Federal agents have seized the accounts at a Sacramento-area credit union of two businesses that dispense marijuana to people with a doctor's prescription, according to court documents.
The two dispensaries were the Mary Jane's Wellness in Gold River, Calif., and the One Love Wellness Center in Sacramento, Calif. Each had money in business accounts at the 151,000-member, $1.8 billion SAFE Credit Union, headquartered in North Highlands, Calif.
According to the two warrants that authorized the move, the two firms together had about $225,000 subject to seizure, just over $145,000 from Mary Jane's Wellness and just over $79,000 from One Love Wellness' parent company, River City Cooperative.
Neither the dispensaries nor the credit union has commented on the seizures. One Love Wellness said it would refer press inquiries to its attorney, but as of press time, the attorney had made no comment.
According to Heidi Gutierrez, a task force officer with the Internal Revenue Service's Criminal Investigation Division, both organizations could be seized because, she alleged, both had likely been involved in “structuring” account deposits to avoid Federal currency reporting rules, specifically currency transaction reports.
CTRs are required anytime someone deposits more than $10,000 in cash in an account at a financial institution under certain rules. Structuring is defined as making deposits of less than $10,000 in order to not trigger CTR reports.
In her sworn affidavit in support of the warrants, Gutierrez alleged Mary Jane's Wellness had made a series of deposits between July 1 and July 30, often in series of two or three days at a time, which totaled more than $10,000. Further, the deposits were made in three different SAFE CU branches.

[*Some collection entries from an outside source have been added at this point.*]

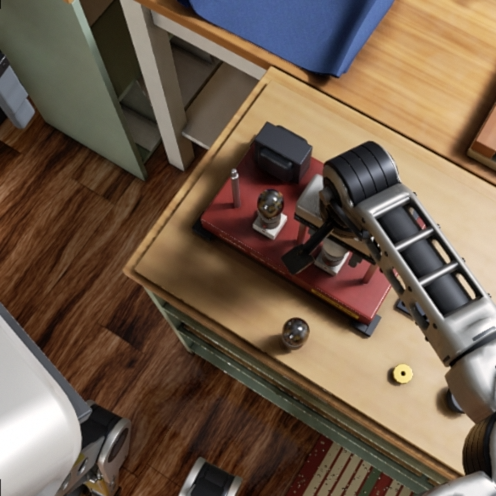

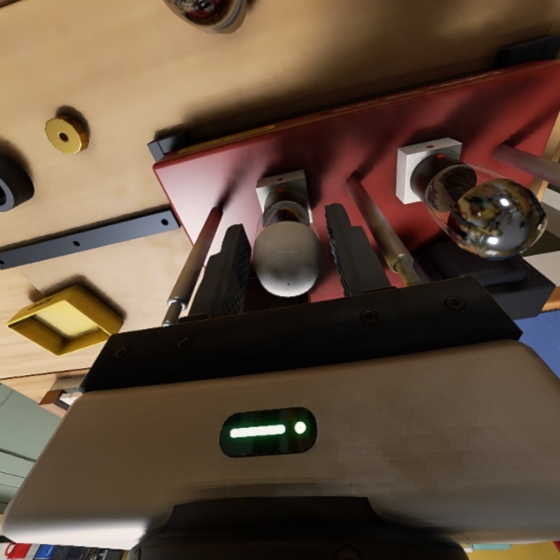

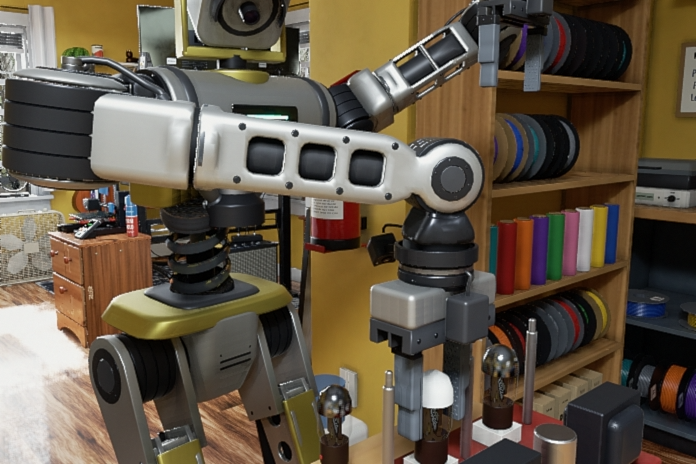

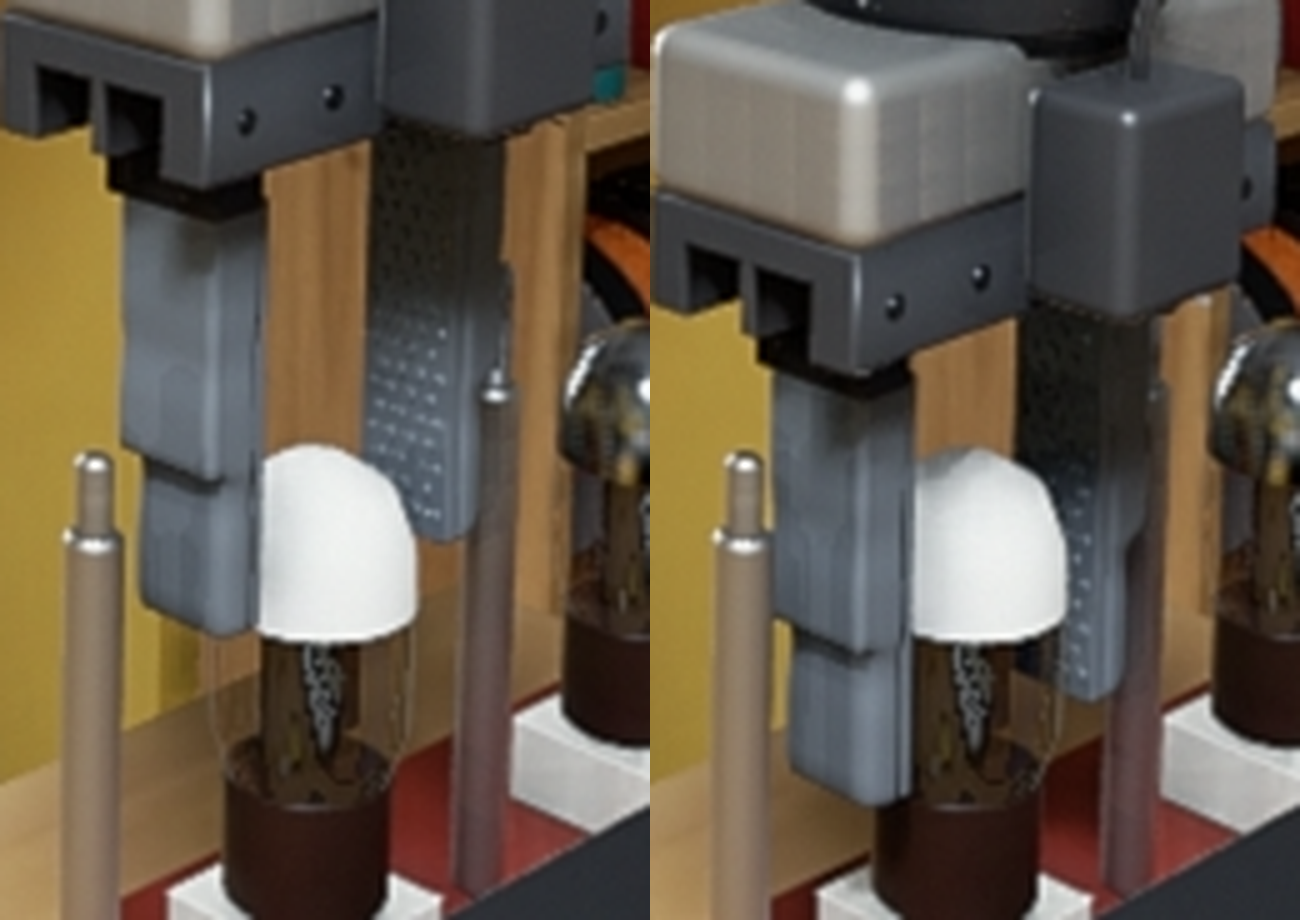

Gutierrez also alleged that the parent company of One Love Wellness made, on at least eight occasion between June 28 and July 1, deposits on the same day, within minutes of each other that in aggregate totaled more than $10,000. “I believe there is probable cause to believe the transactors were aware of the CTR filing requirement and were purposefully depositing amounts less than $10,000.01 to structure cash deposits in violation of 31 USC 5324(a)(3),” Gutierrez wrote.
Legal experts on medical marijuana contacted would not comment on the case, but one consultant noted that the regulatory atmosphere for legal medical marijuana dispensaries had only been getting more difficult.
“What we are finding is that the Treasury Department and other government agencies have been sending letters to banks and other firms which do business with medical marijuana dispensaries and warning them about the business,” said Scott Rosenfeld, accountant and owner at Rosenfeld and Co., a Los Angeles firm that consults with medical marijuana dispensaries.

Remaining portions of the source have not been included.